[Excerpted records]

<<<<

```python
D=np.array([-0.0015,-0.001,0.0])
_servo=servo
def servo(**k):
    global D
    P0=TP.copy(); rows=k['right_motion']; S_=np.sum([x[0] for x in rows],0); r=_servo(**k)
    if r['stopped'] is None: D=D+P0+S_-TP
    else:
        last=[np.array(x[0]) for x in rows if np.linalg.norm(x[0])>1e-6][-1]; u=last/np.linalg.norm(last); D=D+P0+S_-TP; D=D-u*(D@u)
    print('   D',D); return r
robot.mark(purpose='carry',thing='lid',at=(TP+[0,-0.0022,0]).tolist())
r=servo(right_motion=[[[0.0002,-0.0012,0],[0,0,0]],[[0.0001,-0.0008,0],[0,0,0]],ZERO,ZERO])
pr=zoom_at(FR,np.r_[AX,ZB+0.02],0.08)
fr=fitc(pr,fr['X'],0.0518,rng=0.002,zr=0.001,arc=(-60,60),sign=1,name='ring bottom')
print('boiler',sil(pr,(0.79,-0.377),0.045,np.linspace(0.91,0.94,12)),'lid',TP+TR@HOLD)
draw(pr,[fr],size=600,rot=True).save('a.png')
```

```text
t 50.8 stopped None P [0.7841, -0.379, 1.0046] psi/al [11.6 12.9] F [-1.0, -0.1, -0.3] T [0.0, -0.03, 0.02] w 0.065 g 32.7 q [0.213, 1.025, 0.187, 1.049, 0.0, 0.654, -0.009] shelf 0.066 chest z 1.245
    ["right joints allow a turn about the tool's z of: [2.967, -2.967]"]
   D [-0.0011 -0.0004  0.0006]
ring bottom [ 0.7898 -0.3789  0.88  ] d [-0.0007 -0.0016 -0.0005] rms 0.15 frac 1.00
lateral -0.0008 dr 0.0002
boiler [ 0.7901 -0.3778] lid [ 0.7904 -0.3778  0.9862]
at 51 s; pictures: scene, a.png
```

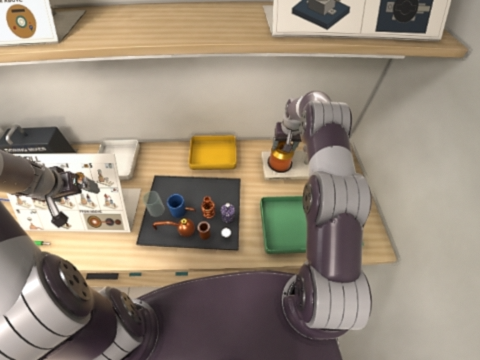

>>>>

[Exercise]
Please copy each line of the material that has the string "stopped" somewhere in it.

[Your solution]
    if r['stopped'] is None: D=D+P0+S_-TP
t 50.8 stopped None P [0.7841, -0.379, 1.0046] psi/al [11.6 12.9] F [-1.0, -0.1, -0.3] T [0.0, -0.03, 0.02] w 0.065 g 32.7 q [0.213, 1.025, 0.187, 1.049, 0.0, 0.654, -0.009] shelf 0.066 chest z 1.245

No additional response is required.